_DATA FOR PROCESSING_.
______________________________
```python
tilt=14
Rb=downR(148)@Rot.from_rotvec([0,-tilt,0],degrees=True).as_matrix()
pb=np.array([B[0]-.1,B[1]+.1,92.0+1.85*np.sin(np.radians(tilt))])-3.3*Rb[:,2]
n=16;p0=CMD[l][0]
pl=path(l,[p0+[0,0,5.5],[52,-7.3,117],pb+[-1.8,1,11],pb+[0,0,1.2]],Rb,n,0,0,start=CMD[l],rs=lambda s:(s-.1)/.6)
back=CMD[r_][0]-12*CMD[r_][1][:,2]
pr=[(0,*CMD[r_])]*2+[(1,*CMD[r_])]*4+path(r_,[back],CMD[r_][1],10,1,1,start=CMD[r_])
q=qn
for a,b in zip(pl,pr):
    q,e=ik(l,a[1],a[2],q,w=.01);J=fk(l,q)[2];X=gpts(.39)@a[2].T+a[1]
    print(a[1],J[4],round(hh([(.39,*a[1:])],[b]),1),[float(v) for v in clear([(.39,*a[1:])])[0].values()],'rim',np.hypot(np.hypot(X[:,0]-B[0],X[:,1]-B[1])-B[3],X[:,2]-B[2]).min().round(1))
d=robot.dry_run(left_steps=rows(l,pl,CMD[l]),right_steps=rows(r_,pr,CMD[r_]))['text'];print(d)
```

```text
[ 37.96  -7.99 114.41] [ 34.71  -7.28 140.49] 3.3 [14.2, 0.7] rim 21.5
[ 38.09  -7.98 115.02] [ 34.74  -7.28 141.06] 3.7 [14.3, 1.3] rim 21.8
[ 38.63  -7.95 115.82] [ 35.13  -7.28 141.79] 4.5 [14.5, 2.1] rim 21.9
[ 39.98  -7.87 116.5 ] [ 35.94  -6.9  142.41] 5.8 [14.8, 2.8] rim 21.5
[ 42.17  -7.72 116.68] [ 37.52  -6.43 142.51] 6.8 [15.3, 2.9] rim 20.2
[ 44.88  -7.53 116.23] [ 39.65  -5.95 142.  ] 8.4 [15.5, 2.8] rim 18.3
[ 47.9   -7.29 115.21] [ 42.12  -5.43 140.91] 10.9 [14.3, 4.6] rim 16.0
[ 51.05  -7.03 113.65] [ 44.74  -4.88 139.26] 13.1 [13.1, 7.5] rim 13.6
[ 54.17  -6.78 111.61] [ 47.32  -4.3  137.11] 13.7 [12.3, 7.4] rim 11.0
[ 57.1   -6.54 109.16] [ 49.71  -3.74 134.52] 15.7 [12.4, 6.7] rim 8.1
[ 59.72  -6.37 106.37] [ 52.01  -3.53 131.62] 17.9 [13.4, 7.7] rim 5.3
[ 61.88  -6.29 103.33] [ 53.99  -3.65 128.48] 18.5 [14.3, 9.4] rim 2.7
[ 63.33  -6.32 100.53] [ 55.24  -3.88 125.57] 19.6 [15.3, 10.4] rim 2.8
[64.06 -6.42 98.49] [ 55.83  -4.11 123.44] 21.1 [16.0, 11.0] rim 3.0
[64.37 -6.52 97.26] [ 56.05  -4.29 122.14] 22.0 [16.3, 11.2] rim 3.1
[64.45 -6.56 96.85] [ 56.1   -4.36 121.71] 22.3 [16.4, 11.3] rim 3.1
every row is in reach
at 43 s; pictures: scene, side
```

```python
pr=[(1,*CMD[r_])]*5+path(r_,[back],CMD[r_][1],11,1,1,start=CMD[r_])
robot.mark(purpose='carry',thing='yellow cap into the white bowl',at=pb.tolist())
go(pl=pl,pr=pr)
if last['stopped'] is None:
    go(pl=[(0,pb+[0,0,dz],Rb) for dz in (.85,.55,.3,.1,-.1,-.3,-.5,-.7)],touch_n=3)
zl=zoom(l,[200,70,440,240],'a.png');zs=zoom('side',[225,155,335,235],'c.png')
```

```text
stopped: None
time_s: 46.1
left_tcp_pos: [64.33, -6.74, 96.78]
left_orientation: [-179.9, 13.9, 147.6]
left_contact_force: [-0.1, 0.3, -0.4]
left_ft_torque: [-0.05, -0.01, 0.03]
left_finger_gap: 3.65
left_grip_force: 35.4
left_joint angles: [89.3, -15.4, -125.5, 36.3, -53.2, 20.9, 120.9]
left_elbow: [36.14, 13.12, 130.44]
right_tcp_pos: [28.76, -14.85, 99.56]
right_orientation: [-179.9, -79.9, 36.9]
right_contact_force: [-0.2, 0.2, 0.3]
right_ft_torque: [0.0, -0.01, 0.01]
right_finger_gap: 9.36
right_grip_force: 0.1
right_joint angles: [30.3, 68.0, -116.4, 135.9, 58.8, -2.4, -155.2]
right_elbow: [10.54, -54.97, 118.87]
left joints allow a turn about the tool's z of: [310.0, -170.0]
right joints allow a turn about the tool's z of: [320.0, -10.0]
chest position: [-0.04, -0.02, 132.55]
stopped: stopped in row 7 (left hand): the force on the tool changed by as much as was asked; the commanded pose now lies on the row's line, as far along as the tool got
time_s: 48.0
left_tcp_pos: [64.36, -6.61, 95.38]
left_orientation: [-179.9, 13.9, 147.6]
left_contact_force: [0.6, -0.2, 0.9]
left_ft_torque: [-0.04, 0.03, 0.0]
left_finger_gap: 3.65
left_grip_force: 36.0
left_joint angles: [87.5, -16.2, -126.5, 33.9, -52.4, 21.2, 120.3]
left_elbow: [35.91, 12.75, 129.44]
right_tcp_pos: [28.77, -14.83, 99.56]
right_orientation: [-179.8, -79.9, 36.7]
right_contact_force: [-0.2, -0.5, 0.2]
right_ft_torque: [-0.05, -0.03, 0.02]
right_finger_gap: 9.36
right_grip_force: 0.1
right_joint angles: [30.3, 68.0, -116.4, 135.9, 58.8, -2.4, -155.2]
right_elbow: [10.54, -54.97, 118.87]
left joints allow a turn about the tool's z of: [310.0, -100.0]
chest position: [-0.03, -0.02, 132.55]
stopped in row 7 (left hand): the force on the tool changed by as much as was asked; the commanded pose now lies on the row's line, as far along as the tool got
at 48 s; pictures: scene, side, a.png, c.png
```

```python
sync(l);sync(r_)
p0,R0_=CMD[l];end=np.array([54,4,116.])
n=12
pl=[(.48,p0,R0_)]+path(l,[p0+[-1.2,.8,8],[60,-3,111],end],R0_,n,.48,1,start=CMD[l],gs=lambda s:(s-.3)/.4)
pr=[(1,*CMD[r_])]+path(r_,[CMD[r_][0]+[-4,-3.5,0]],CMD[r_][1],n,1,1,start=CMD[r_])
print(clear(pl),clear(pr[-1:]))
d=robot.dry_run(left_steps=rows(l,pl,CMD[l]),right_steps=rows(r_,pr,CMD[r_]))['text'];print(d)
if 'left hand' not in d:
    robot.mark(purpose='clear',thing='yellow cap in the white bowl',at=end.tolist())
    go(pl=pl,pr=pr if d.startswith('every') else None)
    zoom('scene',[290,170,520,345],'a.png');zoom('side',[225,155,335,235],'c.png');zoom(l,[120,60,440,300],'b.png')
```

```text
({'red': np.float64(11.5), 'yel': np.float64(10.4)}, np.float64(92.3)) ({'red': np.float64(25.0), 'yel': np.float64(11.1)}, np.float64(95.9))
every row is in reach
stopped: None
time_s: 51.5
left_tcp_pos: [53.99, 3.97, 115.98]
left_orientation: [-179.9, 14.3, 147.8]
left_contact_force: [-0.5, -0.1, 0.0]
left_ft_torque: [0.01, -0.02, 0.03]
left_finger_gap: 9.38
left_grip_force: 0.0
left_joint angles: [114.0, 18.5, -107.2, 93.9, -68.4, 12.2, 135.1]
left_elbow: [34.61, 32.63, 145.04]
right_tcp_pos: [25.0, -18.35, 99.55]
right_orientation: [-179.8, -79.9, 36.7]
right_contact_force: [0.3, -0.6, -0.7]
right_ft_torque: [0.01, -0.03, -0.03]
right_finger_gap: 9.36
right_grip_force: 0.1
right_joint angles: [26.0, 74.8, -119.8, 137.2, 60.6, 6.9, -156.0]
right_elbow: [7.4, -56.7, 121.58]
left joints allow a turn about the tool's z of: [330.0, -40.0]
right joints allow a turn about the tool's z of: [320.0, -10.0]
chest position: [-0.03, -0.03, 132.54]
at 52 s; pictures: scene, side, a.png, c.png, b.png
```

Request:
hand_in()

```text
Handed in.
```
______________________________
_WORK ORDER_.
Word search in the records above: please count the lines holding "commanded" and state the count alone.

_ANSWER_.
2